FAMOUS LAST WORDS… OR THOUGHTS
Acknowledgements: AIR FACTS/Richard Collins
It wouldn’t take three guesses to come up with the one word most often heard just before a crash. But more important than that last word is the thought process that led to it. Some famous last thoughts have stood out over the years.
“I THINK I CAN MAKE IT”
This probably precedes serious trouble more than any other thought. The definition of pilot-in-command defines absolute responsibility and given that, a pilot should be able to know that what he is about to do is reasonable and proper. Let’s look at this in relation to weather. The relationship between the VFR pilot and marginal weather is one of the most complex relationships in flying. Not only are there no black and white answers, there are hundreds of shades of grey. If a VFR pilot starts flying out of VFR the only option might be a 180 and return to better weather, but a study of accidents suggests that a real hazard is flying into the ground during the 180, or if visual reference is lost, losing control of the airplane.

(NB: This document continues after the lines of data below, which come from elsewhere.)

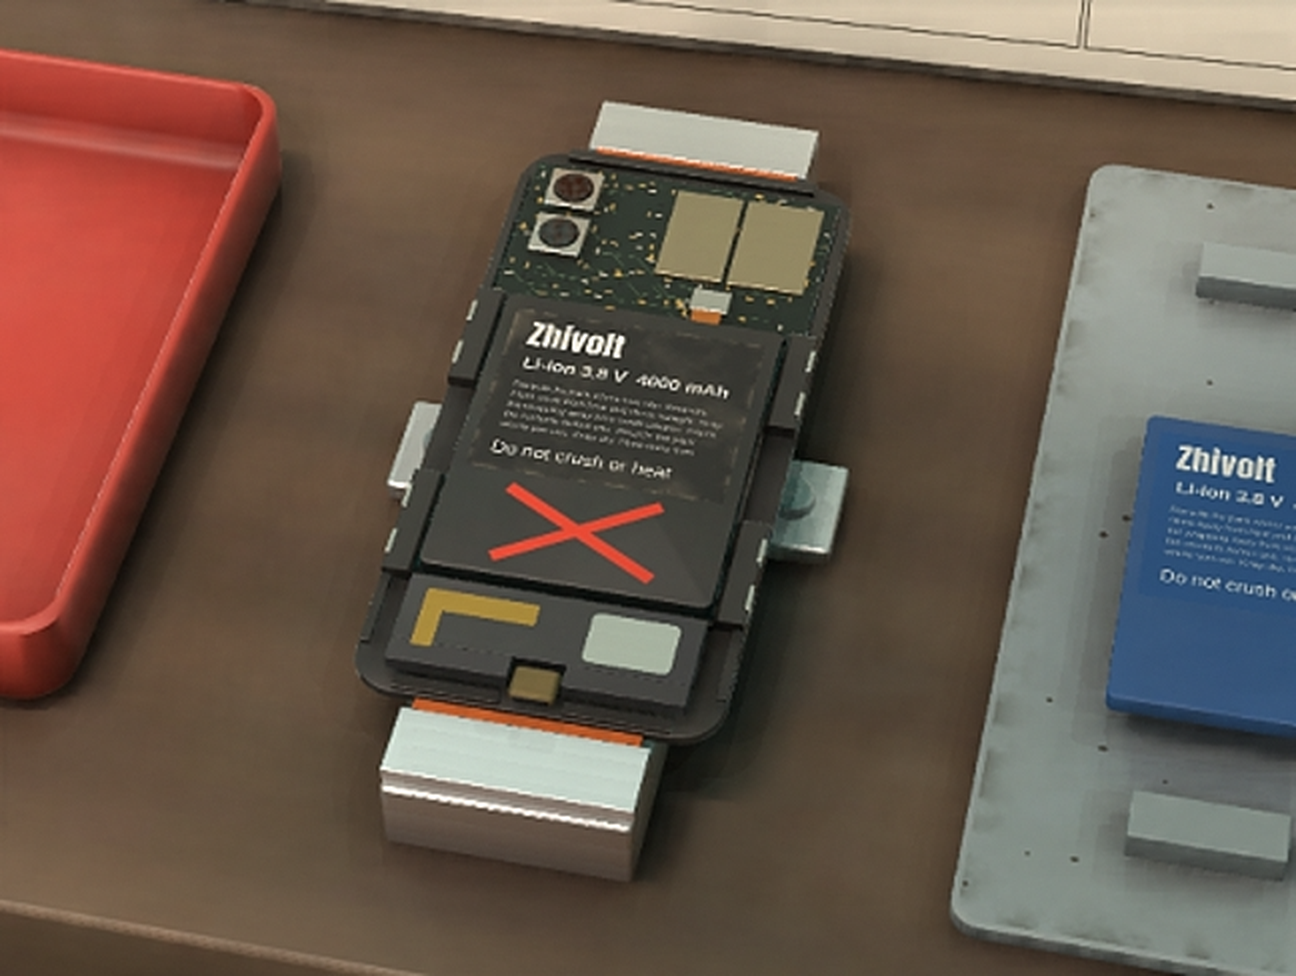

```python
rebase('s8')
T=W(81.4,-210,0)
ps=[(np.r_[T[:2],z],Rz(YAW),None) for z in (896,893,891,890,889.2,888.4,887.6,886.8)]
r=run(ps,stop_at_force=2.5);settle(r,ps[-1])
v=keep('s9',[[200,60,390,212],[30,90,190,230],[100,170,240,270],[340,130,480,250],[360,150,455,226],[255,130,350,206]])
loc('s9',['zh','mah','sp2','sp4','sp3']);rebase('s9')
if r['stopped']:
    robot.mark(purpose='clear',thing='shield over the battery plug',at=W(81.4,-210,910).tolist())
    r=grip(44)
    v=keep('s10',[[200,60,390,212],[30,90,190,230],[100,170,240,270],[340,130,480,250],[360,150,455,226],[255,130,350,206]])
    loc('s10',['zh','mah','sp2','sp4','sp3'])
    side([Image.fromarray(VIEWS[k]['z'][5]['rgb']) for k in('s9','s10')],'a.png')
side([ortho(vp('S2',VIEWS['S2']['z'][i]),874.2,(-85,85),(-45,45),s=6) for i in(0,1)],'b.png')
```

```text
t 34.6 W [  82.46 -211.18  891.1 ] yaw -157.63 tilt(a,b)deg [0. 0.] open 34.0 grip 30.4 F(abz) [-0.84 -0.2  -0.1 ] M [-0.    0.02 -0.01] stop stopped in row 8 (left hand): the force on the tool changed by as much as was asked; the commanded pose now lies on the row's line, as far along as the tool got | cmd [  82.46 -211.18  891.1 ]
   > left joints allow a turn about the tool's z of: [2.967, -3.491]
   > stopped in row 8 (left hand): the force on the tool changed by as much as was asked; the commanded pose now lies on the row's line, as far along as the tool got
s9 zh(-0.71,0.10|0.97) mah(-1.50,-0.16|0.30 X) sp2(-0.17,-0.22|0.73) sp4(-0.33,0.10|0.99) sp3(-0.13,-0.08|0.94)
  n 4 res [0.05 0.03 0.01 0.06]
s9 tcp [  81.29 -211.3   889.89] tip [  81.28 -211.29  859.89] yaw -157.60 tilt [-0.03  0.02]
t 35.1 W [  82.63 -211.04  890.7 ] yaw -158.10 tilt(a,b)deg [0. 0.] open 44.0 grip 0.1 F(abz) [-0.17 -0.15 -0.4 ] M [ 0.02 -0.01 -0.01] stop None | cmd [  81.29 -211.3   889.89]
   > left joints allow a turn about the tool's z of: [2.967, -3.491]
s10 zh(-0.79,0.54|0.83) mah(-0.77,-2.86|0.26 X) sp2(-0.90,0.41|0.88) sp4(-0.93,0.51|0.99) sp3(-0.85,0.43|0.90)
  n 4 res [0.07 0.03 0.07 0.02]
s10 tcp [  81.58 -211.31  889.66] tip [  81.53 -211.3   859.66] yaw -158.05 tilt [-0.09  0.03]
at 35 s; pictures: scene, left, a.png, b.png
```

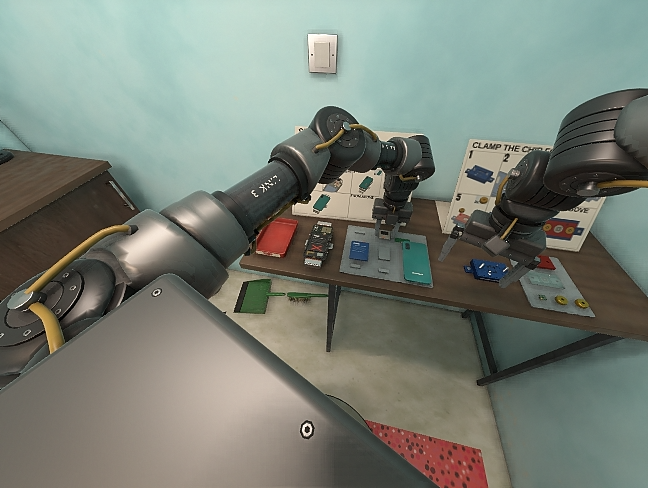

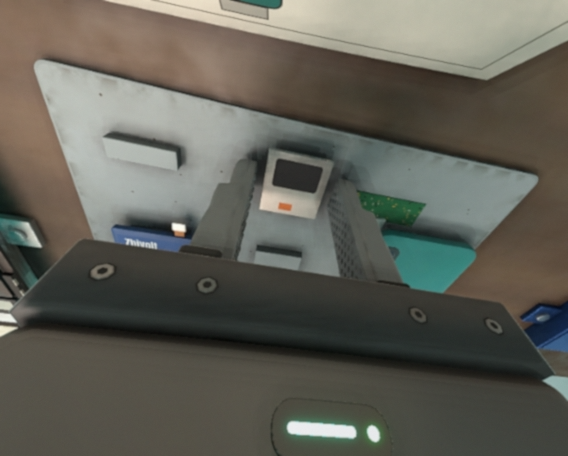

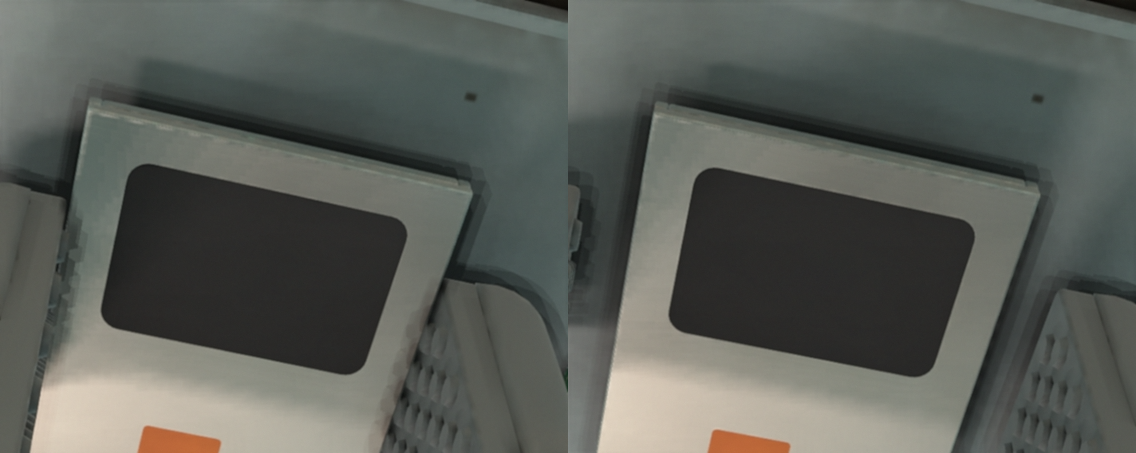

“I’LL SEE IF I CAN MAKE IT”
Maybe the IFR approach version of “I think I can make it” becomes “I’ll see if I can make it”. The IFR version can be even more deadly than the VFR version, especially if it is done in the dark or if repeat approaches are flown after a missed approach. The strong urge is to continue onward and downward, and the resultant accident history is pretty grim. When there is doubt, leave it alone or confirm the possibility of getting there VFR or of completing an instrument approach. Then never go below minimums unless you can really see. A PIC has to make good decisions all the way to the hangar or tie-down.
“I’LL PICK MY WAY THROUGH THOSE STORMS”
A clear example of the relationship between airplanes, pilots and thunderstorms comes when you compare the airline record with the private flying record in piston airplanes. In 50 years I know of only two jet airliners that crashed after a tussle with thunderstorms in the U.S. Listing the private piston airplanes lost over that period would take pages. We don’t lose airplanes in thunderstorms because they have weak wings. In fact, the G-tolerance of our airplanes is generally greater than that of most jetliners. Weight and size though count big time when an airplane is flown into a thunderstorm. Our lighter airplanes are more difficult to control in a storm, and once control is lost the airspeed goes off the chart and then the airframe fails.
“IT NEVER HURTS TO TAKE A LOOK”
When using private airplanes for transportation, pilots have almost absolute flexibility. If we take a look and don’t like it, there’s often an airport close by where a new plan can be made. I have written before about drawing lines in the sky and not crossing those lines unless it looks okay to continue. Piston airplanes don’t go that fast, so weather can vary greatly from a forecast in the time it takes to fly just a short distance. If that happens, you do want to be thinking “continue?” instead of “go”.
“IT’LL FLY WITH EVERYTHING YOU CAN CRAM INTO IT”
Overloading airplanes is not unheard of, but it is not a good idea. Every little bit above the maximum certified weight takes away a corresponding amount of margin. The stalling speed goes up and the G-tolerance goes down to say nothing of the soggy rate of climb and reduced cruising speed and range. Best just fly an airplane that meets your weight needs.
“IT LOOKS LONG ENOUGH TO ME”
The runway length POH numbers are for new airplanes flown by test pilots. Just using these provides absolutely no margin. There are several rules of thumb for a takeoff or landing on a runway that is shorter than usual. For a minimum runway length for take-off, use the distance required to take off and clear a 50-foot obstacle. Or add the required takeoff run to the required landing roll to give room for take-off and a safe stop if things don’t seem to be developing well. For landing, adding 60-percent to the distances shown in the POH is the way to go.
AND THEN THERE IS NO THOUGHT AT ALL
Reading the last words of a pilot or crew is unpleasant. What I have learned is that in most cases the pilot didn’t know what was wrong, so was unable to think through the situation and arrive at a solution, or even a reason for his plight. When instructing or flying with other pilots I would often ask: “What are you thinking about?” when they were getting farther and farther “behind the airplane”. The two common answers were “Nothing” and “I don’t know”. Bad thinking or simply no thinking? When a pilot flies an airplane into a low-speed loss of control accident, his thought process has failed. Nobody is going to stall an airplane at low altitude intentionally, so it is apparent that rational thinking ended and the pilot became a passenger. To combat this, talk to yourself about what you are doing, as describing actions and conditions keeps the mind active. Power problems often lead to low speed loss of control and if, as a pilot flies into such a situation, he is thinking that this is an excellent opportunity to bust the old butt if the airspeed and angle of attack are not managed properly, then the chances of survival go up.